The new UPD will initially look, however, exactly like the old sheriff's office.
"It will be a seamless transition," said Unified Police Lt. Don Hutson. "Literally, the general public will not see a change initially."
The only change the public might notice will be when they call police and the person answering the phone says "Unified Police Department" instead of "Salt Lake County sheriff."
The new UPD, which has been in the making for several years, will cover all the same areas as the sheriff's office — unincorporated Salt Lake County, Holladay, Riverton, Herriman and Bluffdale. But rather than being run by Salt Lake County, the UPD will consist of a CEO and board of directors and will have taxing ability.
Under the bylaws created for the UPD, the Salt Lake County sheriff will also serve as UPD CEO. Sheriff Jim Winder will oversee the officers of UPD but also still attend to his elected duties of managing the Salt Lake County Jail and providing security for the county's district courts.
Winder will give up control of all financial and policy decisions to an administrative board of directors. If Winder doesn't like a board decision, he can veto. But the board can overturn the veto with a two-thirds vote.
The UPD board will have eight members, including three council members from Salt Lake County since it will be the largest region covered by the department. Those members are Unified Fire Authority Chief and Councilman Michael Jensen, Councilman Jim Bradley and Mayor Peter Corroon. They will join the mayors of the other cities in the UPD as well as Taylorsville, which will contract with UPD to use services such as emergency dispatch and the SWAT team, Hutson said.
Bluffdale may leave the UPD in 2010, however, as its City Council is expected to decide early in the year whether to contract police services with Saratoga Springs, create its own force, or stick with the new police district.

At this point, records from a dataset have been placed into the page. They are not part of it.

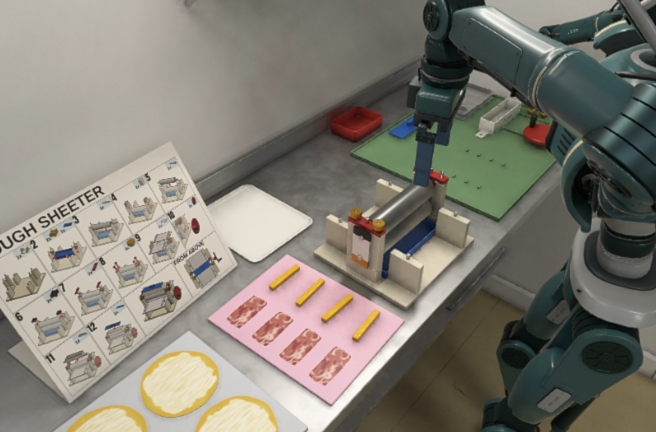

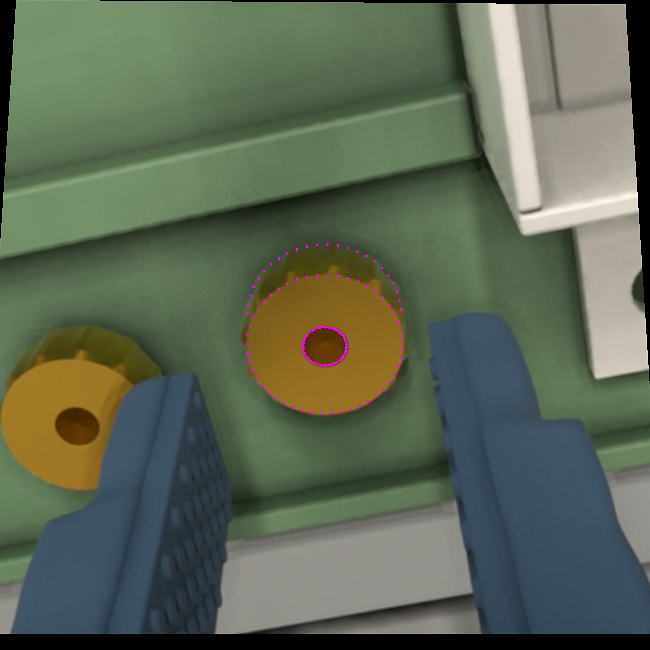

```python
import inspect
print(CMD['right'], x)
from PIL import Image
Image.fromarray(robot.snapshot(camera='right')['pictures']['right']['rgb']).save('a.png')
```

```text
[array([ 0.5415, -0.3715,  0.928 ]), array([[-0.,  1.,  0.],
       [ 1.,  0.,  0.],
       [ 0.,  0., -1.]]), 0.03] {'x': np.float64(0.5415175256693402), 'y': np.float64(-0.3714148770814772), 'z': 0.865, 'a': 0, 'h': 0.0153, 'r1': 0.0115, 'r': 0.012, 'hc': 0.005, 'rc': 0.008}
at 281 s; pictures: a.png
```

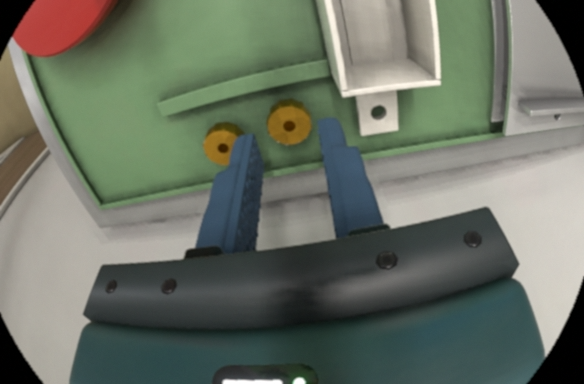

For the general public, which is accustomed to having a sheriff's deputy arrive at their business or residence when they need help, Hutson said those people won't see any changes.
"We have the same people we did before. We're still housed in the same location," he said. "People will not see any difference. We have the same employees and the same people that were serving the same people of Salt Lake County before."
It won't be until April that residents will start noticing a visible change.
Initially, UPD officers will also have the same sheriff's uniform and vehicles. But by April, all officers will be required to wear the UPD's new dark blue uniform, badge, patch and have the new UPD logos on their patrol cars. Hutson said a bigger press conference to make residences aware of the police force will be held about that time.